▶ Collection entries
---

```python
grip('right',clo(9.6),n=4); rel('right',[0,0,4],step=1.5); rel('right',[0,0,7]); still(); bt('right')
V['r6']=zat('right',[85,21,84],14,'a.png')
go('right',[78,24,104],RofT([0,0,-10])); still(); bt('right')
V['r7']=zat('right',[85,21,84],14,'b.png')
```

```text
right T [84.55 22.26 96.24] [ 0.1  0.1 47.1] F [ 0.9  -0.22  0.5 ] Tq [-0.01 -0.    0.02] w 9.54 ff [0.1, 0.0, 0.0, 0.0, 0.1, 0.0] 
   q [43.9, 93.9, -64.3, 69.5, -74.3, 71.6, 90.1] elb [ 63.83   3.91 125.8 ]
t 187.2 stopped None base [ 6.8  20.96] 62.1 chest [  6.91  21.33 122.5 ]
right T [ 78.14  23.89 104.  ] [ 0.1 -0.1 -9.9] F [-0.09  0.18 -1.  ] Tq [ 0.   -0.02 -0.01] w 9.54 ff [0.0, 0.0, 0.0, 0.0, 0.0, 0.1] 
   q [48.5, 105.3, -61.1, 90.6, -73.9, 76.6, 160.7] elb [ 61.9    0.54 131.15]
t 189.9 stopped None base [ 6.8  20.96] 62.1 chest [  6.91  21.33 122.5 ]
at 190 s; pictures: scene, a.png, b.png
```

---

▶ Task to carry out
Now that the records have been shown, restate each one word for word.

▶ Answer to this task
```python
grip('right',clo(9.6),n=4); rel('right',[0,0,4],step=1.5); rel('right',[0,0,7]); still(); bt('right')
V['r6']=zat('right',[85,21,84],14,'a.png')
go('right',[78,24,104],RofT([0,0,-10])); still(); bt('right')
V['r7']=zat('right',[85,21,84],14,'b.png')
```

```text
right T [84.55 22.26 96.24] [ 0.1  0.1 47.1] F [ 0.9  -0.22  0.5 ] Tq [-0.01 -0.    0.02] w 9.54 ff [0.1, 0.0, 0.0, 0.0, 0.1, 0.0] 
   q [43.9, 93.9, -64.3, 69.5, -74.3, 71.6, 90.1] elb [ 63.83   3.91 125.8 ]
t 187.2 stopped None base [ 6.8  20.96] 62.1 chest [  6.91  21.33 122.5 ]
right T [ 78.14  23.89 104.  ] [ 0.1 -0.1 -9.9] F [-0.09  0.18 -1.  ] Tq [ 0.   -0.02 -0.01] w 9.54 ff [0.0, 0.0, 0.0, 0.0, 0.0, 0.1] 
   q [48.5, 105.3, -61.1, 90.6, -73.9, 76.6, 160.7] elb [ 61.9    0.54 131.15]
t 189.9 stopped None base [ 6.8  20.96] 62.1 chest [  6.91  21.33 122.5 ]
at 190 s; pictures: scene, a.png, b.png
```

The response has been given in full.